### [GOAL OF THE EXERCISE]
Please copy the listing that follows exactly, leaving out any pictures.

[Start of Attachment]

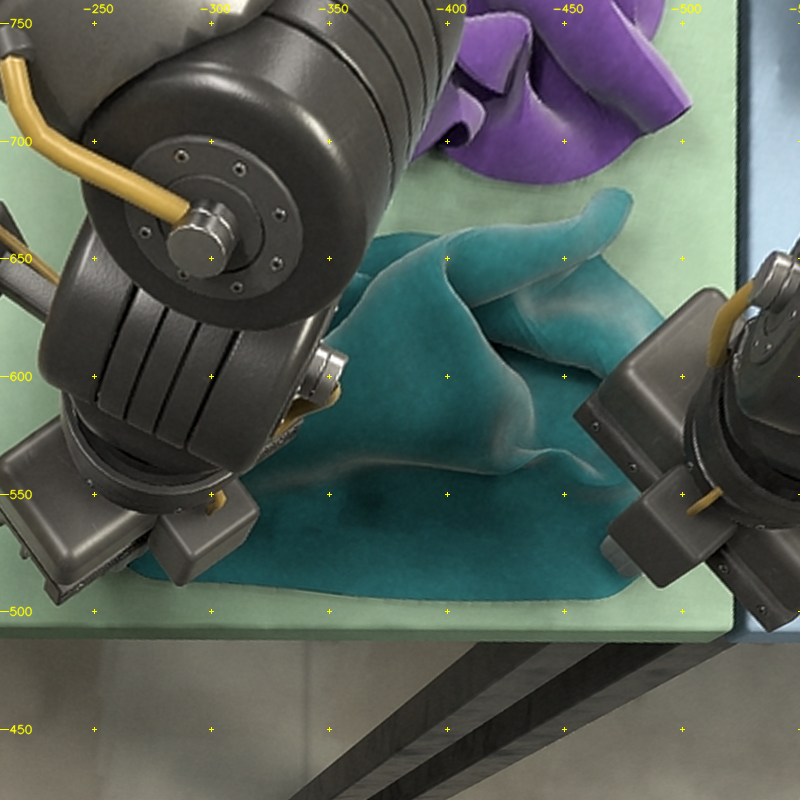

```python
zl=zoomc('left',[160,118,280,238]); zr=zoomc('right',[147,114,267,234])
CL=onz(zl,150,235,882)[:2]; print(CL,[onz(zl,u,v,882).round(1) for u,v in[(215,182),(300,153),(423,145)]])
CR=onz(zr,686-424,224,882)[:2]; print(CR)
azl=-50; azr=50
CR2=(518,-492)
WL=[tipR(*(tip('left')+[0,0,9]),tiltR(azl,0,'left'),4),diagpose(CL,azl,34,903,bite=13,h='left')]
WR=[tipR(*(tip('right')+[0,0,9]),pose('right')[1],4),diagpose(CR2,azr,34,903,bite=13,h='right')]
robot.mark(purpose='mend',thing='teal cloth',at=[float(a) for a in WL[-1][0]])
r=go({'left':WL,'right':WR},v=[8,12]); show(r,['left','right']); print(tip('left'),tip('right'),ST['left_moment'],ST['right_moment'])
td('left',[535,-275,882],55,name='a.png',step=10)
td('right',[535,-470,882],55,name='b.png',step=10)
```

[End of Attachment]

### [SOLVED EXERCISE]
```python
zl=zoomc('left',[160,118,280,238]); zr=zoomc('right',[147,114,267,234])
CL=onz(zl,150,235,882)[:2]; print(CL,[onz(zl,u,v,882).round(1) for u,v in[(215,182),(300,153),(423,145)]])
CR=onz(zr,686-424,224,882)[:2]; print(CR)
azl=-50; azr=50
CR2=(518,-492)
WL=[tipR(*(tip('left')+[0,0,9]),tiltR(azl,0,'left'),4),diagpose(CL,azl,34,903,bite=13,h='left')]
WR=[tipR(*(tip('right')+[0,0,9]),pose('right')[1],4),diagpose(CR2,azr,34,903,bite=13,h='right')]
robot.mark(purpose='mend',thing='teal cloth',at=[float(a) for a in WL[-1][0]])
r=go({'left':WL,'right':WR},v=[8,12]); show(r,['left','right']); print(tip('left'),tip('right'),ST['left_moment'],ST['right_moment'])
td('left',[535,-275,882],55,name='a.png',step=10)
td('right',[535,-470,882],55,name='b.png',step=10)
```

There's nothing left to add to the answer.